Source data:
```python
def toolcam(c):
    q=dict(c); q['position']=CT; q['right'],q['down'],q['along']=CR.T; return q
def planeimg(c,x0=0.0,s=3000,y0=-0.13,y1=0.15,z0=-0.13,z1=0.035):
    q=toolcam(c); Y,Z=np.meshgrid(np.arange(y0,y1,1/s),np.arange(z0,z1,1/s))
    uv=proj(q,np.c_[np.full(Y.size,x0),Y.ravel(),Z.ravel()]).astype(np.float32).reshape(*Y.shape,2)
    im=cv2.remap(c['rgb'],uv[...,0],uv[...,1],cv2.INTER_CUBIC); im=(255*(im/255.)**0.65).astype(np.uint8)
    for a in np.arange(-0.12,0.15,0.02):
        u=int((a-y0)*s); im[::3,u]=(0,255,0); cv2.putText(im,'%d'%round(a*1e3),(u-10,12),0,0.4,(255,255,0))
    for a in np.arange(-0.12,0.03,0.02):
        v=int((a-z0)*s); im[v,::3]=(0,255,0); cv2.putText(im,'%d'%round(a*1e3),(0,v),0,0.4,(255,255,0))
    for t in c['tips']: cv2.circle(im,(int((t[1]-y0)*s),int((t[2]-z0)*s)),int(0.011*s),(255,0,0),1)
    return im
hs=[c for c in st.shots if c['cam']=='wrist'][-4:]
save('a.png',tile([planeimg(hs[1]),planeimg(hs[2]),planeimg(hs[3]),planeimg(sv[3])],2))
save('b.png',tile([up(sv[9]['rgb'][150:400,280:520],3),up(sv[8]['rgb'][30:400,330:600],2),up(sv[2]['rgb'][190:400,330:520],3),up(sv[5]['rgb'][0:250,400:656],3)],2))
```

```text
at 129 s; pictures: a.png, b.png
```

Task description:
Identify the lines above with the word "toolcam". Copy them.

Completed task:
def toolcam(c):
    q=toolcam(c); Y,Z=np.meshgrid(np.arange(y0,y1,1/s),np.arange(z0,z1,1/s))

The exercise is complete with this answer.